Mahasiswa FEB Universitas Lampung Raih Juara II Lomba Business Plan Festival Go Earth Dream 2025

Bandar Lampung, Rabu (14/01/2026)

Mahasiswa Fakultas Ekonomi dan Bisnis (FEB) Universitas Lampung kembali mencatatkan prestasi membanggakan di tingkat nasional. Tim mahasiswa Program Studi S1 Manajemen angkatan 2024 berhasi meraih Juara II Lomba Business Plan dalam ajang Festival Go Earth Dream 2025 yang diselenggarakan oleh UIN Raden Intan Lampung.

Tim yang terdiri dari Herdy Ferdiansyah, Elwinda Putri, dan Daffa Raihan Al Faisar mengusung sebuah ide bisnis berbasis lingkungan bertajuk ZECO, sebuah aplikasi Business to Business (B2B) yang berfokus pada pengelolaan limbah bernilai guna.

Dalam keterangannya, Elwinda Putri menjelaskan bahwa ZECO hadir sebagai solusi atas permasalahan lingkungan yang semakin kompleks.

“Ide yang kami ajukan adalah sebuah aplikasi bernama ZECO. ZECO merupakan aplikasi B2B yang menghubungkan pelaku usaha penghasil limbah bernilai dengan pihak yang membutuhkan limbah tersebut sebagai bahan baku, agar limbah tidak langsung berakhir di TPA yang saat ini sudah overload,” ujar Elwinda.

Ia juga menambahkan bahwa sejak awal tim telah membagi peran secara jelas.
“Saya dan Daffa fokus pada riset masalah, data, ide, serta penyusunan model bisnis dan keuangan, sementara Ferdi menyiapkan desain dan presentasi. Prosesnya berjalan secara end to end, mulai dari pengumpulan data, diskusi konsep, penyusunan proposal, simulasi keuangan, hingga latihan presentasi,” tambahnya.

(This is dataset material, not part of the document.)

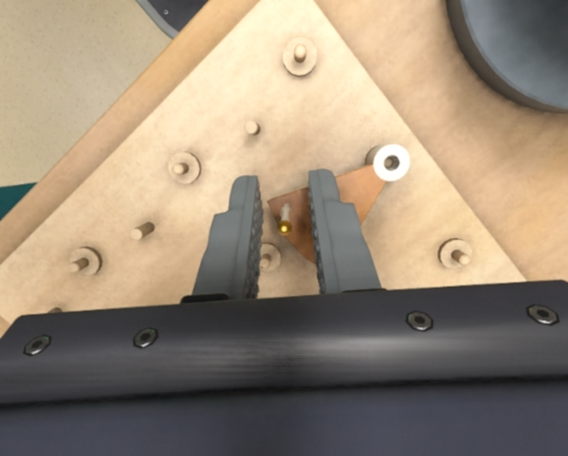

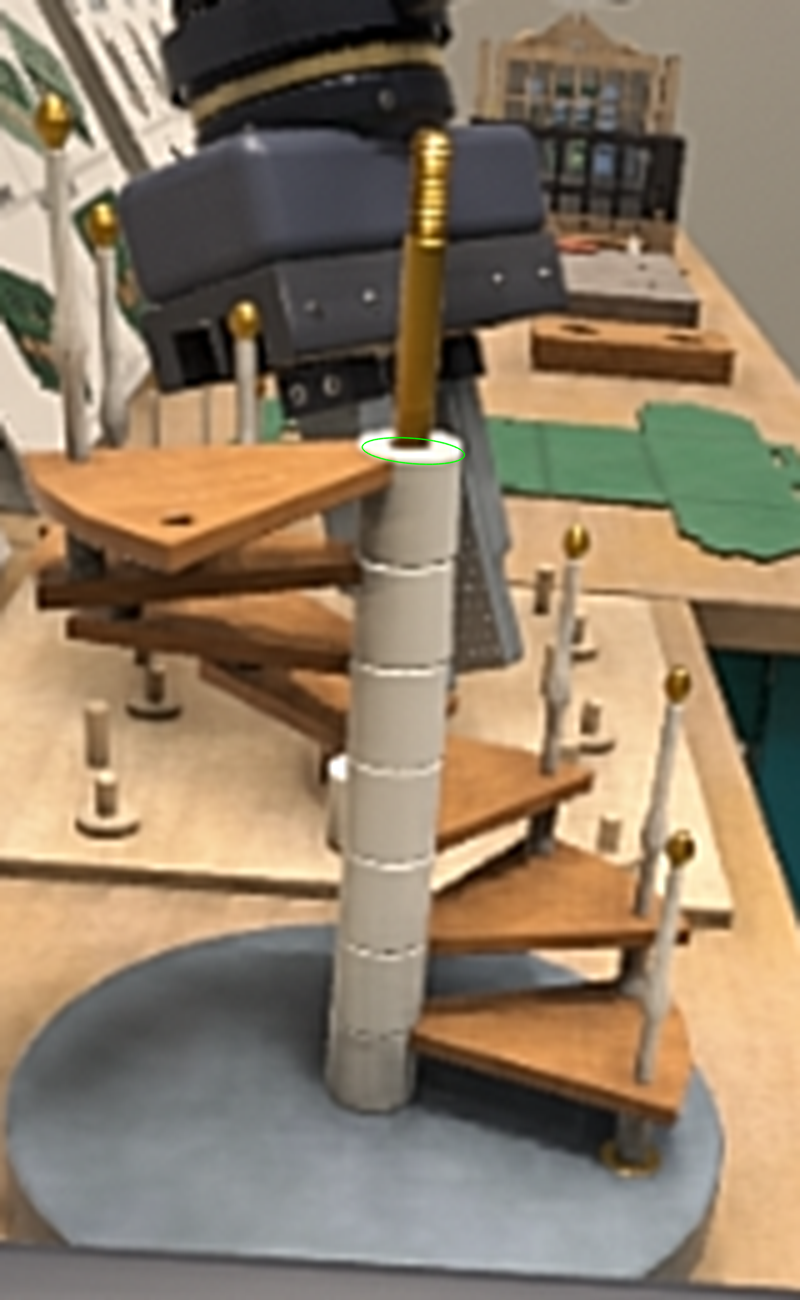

Lomba Business Plan ini merupakan bagian dari rangkaian Festival Go Earth Dream 2025 yang mengangkat tema “Menyalakan Keberanian, Menyuarakan Harapan, dan Mengubah Dunia Lewat Kreativitas Hijau.” Pada tahap seleksi awal, seluruh peserta diminta untuk menyusun ide bisnis yang selaras dengan tema tersebut dan menuangkannya dalam bentuk proposal business plan.

Tim yang lolos ke babak final kemudian diwajibkan mempresentasikan business plan mereka secara langsung di hadapan dewan juri. Setiap tim diberikan waktu 5 menit presentasi, dilanjutkan dengan sesi tanya jawab menggunakan PowerPoint.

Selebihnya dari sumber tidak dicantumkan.